— Я помню, когда она говорила о кастрации, Рут ее поддержала. С жаром.
Эдвин взглянул на часы.
— Слегка запаздывают. Может, пойдем наверх?
— Иди, я — за тобой.
Они осторожно сошли с лестницы и направились, почти на цыпочках, по садовой дорожке на двор у конюшни. Прежде чем ступить на лестницу, Эдвин включил свет; в комнате над их головами послышалось внезапное, испуганное движение. Сим, добравшись до верхней площадки, ожидал увидеть Педигри, но это оказалась Софи. Она стояла возле дивана, на котором только что сидела, бледная, как он сразу заметил, и напряженная. Эдвин тут же рассыпался в извинениях:
— Моя милая Софи, как я рад! Как поживаете? Сидите в темноте? Боже мой, так неловко получилось… Понимаете, ваш отец, он разрешил нам…
Девушка подняла руку к кудрям на затылке, снова ее опустила. На ней была белая водолазка с надписью «Купи меня» спереди, а под водолазкой, — подумал Сим, — ничего нет, совсем ничего, так что…
— Мы пойдем, Софи, дорогая. Ваш отец, должно быть, ошибся. Он сказал, что мы можем проводить в этой комнате собрания… Ох, как глупо! Я имею в виду — это глупо звучит, и разумеется, вы не захотели бы…
Потом повисло молчание: все трое продолжали стоять. Единственная лампочка без абажура рисовала под носом у каждого черную тень. Даже Софи выглядела уродливой, огромной, с черными глазницами и гитлеровскими усиками тени над верхней губой, куда не добрался свет. Водолазка, джинсы, шлепанцы и, вроде бы, какая-то шляпка? Да, вязаная кепка на затылке, теряющаяся в кудрях.
Софи перевела взгляд с мужчин на пластиковые мешки, прислоненные друг к другу на краю дивана. Опять прикоснулась к волосам, облизала губы и снова посмотрела на Эдвина.
— Собрание? Вы говорили о каком-то собрании…

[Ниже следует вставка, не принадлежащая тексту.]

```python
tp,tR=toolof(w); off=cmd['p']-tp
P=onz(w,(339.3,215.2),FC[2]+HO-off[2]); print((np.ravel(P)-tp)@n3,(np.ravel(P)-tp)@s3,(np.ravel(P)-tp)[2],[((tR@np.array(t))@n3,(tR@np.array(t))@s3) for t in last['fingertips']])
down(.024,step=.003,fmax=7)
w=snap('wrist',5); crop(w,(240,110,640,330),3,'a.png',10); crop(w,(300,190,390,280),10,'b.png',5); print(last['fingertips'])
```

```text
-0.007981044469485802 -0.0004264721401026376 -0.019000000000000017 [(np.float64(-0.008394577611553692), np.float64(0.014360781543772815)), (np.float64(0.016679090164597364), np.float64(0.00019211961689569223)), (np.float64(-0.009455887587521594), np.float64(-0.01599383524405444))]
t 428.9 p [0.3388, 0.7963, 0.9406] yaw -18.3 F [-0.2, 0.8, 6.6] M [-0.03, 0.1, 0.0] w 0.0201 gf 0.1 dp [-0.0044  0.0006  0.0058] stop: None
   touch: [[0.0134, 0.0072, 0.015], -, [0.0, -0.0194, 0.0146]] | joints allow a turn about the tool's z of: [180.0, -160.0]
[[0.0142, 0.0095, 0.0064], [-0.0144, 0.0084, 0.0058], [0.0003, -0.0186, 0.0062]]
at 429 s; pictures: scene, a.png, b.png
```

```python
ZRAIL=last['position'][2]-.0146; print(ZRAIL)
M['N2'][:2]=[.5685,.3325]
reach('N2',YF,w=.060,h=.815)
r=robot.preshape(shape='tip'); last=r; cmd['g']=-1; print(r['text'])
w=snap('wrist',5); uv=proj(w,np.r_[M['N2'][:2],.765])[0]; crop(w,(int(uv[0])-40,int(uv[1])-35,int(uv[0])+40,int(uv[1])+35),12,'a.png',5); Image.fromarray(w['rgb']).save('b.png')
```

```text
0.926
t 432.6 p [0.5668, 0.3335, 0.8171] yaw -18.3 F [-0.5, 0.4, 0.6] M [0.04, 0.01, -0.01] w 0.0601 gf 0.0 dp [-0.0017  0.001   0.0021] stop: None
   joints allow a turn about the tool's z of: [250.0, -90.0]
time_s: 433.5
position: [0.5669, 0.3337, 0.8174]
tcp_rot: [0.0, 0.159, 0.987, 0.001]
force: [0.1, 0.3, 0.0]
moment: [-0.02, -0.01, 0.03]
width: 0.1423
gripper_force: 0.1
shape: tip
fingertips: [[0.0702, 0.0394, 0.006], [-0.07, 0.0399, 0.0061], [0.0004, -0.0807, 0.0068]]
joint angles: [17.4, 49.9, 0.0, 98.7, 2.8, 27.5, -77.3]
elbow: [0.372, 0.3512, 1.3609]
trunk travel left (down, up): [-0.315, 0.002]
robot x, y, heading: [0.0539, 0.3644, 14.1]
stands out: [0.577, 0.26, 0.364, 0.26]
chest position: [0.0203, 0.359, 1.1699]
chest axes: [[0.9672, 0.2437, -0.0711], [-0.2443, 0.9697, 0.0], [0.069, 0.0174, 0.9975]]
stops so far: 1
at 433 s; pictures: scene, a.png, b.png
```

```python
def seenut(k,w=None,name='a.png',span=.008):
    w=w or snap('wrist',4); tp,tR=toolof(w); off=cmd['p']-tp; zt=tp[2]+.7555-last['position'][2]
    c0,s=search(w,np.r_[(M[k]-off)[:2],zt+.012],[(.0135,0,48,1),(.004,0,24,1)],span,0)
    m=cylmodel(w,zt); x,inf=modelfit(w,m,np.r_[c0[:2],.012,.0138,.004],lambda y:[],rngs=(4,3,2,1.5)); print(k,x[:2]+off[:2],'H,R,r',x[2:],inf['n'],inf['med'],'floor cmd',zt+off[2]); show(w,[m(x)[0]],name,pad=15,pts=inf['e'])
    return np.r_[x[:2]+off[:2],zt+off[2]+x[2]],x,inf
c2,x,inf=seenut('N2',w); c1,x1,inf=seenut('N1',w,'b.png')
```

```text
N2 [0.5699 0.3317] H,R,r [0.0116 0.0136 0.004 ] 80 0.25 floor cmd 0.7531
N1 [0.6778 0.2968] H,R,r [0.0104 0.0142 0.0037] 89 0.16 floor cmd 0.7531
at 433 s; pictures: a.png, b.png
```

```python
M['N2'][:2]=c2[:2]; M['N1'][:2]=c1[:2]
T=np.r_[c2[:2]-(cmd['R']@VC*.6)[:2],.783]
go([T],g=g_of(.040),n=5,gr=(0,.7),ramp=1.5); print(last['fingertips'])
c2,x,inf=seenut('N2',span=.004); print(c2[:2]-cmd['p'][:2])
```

— Просто глупая ошибка. Это все ваш отец, моя дорогая. Сим, как ты думаешь, не водил ли он нас за нос? «Подкалывал нас» — наверно, вы бы так выразились, Софи, согласно моим последним изысканиям. Но вы, конечно, приехали, чтобы пожить дома. Мы пойдем в холл и перехватим остальных.
— Нет, нет! Папа не ошибся. Видите ли, я как раз ухожу. Уже свет выключила. Можете располагаться, хозяйничайте тут без меня. Постойте… одну секунду…
Она быстро пересекла комнату, включила настольную лампу под окошком — настольную лампу под розовым абажуром с бахромой. Потом погасила голую лампочку под потолком, и ужасные тени стерлись с ее лица, сменившись розоватым, исходящим снизу сиянием; она одарила их улыбкой.
— Ну вот! Уже лучше! А то этот ужасный верхний свет! Тони называла его… Ох, я очень рада вас видеть! Значит, у вас здесь будет собрание, да? Чувствуйте себя как дома.